【大紀元7月8日訊】這幾天,大陸媒體的眼球,聚焦在我的家鄉湖北省西北角上襄樊市的一位18歲的平民少女高鶯鶯身上,四年前她的沉冤,至今難白,媒體發出亡黨亡國的杞人之憂。
據2006年7月4日《民主與法制時報》文章《襄樊官場地震引少女身亡迷案》報導:湖北省襄樊市西北部有個老河口市,老河口市區十公里之外有個寶石賓館。2002年3月15日晚,一位名叫高鶯鶯的服務員被強姦後,從九樓被摔下而死。在她離奇死亡後,公安人員一不保護現場,二不查看現場,第二天就定性為“自殺”,但所謂自殺的高鶯鶯身體卻多處被抓傷,一個乳頭被咬壞,喉部有被掐的手印,手腕有黑紫色勒痕……而後又動用公安和武警搶奪屍體,通過抓人、軟禁、連坐等手段威逼家屬簽字火化,火化時將衣物全部燒毀一件不留……高鶯鶯的冤案之所以重重疊疊被嚴密保護無法揭開,都指向一個當地的最高掌權人、市委書記孫楚寅。
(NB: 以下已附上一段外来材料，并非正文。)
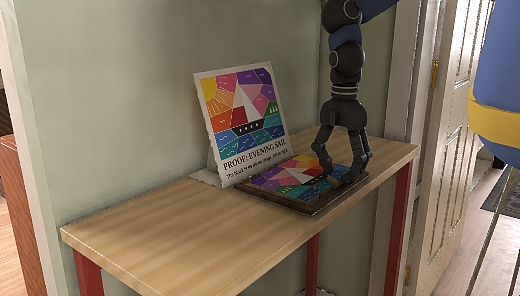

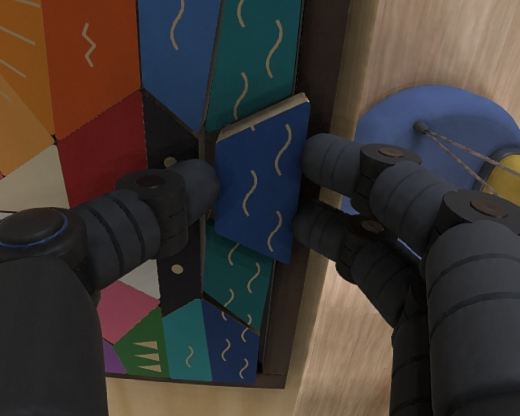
《襄樊官場地震引少女身亡迷案》一文提出了“九問”,其第九問謂:“在襄樊、老河口及周邊的丹江口、穀城等地,從平常百姓到有識之士普遍認為,製造高鶯鶯命案的元兇一定同孫楚寅關係密切,因為調動駐襄樊的武警,沒有市委書記的命令是不可能做到的;阻止襄樊報刊登載這個事件,除了他,在整個襄樊,沒有第二個人有如此大的能量。而種種反常現象,更說明執掌重權之手在背後操縱。”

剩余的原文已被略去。